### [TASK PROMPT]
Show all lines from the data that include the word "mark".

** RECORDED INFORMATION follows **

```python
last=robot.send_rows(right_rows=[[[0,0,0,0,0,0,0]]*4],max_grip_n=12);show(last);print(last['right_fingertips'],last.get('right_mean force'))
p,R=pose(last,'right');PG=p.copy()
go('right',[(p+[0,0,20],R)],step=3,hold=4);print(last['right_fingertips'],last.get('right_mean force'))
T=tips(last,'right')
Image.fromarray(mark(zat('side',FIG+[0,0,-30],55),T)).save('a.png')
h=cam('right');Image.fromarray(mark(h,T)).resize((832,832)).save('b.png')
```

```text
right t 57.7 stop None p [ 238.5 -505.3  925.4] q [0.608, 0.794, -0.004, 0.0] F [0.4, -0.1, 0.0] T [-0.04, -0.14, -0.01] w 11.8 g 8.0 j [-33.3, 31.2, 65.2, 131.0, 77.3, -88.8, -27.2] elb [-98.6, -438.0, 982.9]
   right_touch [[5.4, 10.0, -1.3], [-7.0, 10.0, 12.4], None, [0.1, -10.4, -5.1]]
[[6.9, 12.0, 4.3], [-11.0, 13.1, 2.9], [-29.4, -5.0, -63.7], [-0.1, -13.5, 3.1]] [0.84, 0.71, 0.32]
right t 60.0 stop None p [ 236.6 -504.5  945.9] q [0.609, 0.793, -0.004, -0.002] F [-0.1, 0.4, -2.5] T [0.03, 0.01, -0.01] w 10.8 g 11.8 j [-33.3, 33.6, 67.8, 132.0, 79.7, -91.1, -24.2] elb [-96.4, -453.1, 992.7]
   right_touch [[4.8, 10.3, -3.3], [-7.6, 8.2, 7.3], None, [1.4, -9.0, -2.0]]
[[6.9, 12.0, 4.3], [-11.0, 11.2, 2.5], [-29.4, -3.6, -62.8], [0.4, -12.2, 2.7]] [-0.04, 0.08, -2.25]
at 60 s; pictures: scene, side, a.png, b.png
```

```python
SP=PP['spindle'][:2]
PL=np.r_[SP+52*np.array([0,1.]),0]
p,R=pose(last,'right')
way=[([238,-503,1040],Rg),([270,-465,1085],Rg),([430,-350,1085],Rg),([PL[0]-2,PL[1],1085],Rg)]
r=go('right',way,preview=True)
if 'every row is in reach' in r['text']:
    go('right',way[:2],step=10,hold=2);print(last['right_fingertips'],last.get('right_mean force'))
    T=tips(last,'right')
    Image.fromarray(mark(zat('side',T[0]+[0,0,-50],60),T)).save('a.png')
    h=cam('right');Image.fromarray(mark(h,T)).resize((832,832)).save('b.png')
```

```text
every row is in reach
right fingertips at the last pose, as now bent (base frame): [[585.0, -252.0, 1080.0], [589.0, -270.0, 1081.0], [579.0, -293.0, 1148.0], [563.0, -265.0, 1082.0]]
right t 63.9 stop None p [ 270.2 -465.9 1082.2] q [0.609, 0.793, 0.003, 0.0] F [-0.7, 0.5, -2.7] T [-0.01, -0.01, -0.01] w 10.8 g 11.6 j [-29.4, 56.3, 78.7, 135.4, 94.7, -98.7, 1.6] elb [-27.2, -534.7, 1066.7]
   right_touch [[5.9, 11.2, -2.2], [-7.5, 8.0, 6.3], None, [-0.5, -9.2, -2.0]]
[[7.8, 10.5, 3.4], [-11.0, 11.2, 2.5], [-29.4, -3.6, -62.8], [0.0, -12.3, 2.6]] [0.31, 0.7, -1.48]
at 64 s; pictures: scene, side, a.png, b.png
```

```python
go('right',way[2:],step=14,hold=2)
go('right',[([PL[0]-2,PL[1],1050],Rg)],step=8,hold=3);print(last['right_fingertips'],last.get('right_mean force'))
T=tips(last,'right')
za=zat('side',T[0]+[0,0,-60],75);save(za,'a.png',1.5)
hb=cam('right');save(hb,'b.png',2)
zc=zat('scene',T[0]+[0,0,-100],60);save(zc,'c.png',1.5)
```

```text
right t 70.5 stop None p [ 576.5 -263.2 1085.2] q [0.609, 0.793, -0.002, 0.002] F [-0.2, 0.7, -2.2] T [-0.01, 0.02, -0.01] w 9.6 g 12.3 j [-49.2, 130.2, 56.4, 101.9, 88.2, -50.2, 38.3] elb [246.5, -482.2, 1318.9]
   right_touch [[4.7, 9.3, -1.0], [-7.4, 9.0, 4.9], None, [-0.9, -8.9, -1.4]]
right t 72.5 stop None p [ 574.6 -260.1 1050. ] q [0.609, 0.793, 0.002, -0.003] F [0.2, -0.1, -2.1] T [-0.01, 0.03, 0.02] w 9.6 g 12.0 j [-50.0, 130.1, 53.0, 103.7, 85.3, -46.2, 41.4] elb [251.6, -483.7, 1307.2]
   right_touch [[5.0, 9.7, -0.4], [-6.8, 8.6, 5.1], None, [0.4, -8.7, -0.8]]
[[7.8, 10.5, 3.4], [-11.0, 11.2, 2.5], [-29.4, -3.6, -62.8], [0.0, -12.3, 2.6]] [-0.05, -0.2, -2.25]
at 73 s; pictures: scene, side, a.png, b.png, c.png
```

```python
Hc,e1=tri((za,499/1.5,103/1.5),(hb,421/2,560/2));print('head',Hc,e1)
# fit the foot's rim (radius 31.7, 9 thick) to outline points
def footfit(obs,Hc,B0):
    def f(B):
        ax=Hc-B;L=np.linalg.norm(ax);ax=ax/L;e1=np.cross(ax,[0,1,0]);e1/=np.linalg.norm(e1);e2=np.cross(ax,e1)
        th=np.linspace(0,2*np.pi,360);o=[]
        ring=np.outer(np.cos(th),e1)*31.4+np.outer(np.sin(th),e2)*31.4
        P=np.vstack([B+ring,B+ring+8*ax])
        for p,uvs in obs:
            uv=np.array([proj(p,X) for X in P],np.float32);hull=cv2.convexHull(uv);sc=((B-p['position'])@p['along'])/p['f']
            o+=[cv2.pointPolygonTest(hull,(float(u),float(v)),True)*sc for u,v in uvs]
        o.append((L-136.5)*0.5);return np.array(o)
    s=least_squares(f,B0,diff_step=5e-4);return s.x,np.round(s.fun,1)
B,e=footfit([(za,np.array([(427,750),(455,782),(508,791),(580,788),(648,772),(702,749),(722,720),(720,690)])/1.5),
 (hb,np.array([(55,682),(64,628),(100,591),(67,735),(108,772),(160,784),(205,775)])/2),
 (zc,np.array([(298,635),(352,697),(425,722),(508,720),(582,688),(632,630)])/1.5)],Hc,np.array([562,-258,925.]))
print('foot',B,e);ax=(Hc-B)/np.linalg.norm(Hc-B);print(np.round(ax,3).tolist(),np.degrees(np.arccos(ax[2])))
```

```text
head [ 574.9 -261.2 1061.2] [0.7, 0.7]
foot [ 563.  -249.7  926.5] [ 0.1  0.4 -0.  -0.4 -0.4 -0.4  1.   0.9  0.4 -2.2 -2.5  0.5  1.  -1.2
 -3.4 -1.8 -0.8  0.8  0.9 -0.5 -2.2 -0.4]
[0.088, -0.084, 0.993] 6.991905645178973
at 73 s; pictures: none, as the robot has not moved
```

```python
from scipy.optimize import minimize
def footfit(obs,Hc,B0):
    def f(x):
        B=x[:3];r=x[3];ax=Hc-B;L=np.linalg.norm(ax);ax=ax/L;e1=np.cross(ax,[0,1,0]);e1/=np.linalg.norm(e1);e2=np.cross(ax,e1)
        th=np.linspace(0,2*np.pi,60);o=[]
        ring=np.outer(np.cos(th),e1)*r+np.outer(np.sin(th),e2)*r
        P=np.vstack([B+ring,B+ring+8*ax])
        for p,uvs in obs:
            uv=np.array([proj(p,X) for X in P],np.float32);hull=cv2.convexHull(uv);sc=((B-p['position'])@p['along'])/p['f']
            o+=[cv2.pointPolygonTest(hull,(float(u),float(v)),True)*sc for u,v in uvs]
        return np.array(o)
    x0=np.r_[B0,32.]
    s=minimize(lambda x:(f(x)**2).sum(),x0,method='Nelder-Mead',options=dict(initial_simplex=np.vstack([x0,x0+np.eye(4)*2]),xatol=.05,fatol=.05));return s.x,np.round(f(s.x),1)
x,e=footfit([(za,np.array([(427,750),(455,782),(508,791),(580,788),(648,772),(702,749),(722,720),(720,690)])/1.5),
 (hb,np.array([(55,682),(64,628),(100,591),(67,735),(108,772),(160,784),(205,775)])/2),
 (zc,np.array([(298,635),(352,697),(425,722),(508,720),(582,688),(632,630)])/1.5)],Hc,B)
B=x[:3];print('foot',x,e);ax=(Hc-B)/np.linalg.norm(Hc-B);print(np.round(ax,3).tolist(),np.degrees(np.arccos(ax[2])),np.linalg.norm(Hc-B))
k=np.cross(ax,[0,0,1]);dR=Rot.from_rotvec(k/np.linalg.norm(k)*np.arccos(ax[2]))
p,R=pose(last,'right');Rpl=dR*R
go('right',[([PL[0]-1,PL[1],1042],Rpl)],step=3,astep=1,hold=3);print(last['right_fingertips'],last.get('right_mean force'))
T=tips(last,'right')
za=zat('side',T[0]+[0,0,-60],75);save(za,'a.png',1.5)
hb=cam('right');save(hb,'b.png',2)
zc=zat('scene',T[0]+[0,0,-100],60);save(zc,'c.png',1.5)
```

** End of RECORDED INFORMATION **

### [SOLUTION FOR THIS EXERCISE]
Image.fromarray(mark(zat('side',FIG+[0,0,-30],55),T)).save('a.png')
h=cam('right');Image.fromarray(mark(h,T)).resize((832,832)).save('b.png')
    Image.fromarray(mark(zat('side',T[0]+[0,0,-50],60),T)).save('a.png')
    h=cam('right');Image.fromarray(mark(h,T)).resize((832,832)).save('b.png')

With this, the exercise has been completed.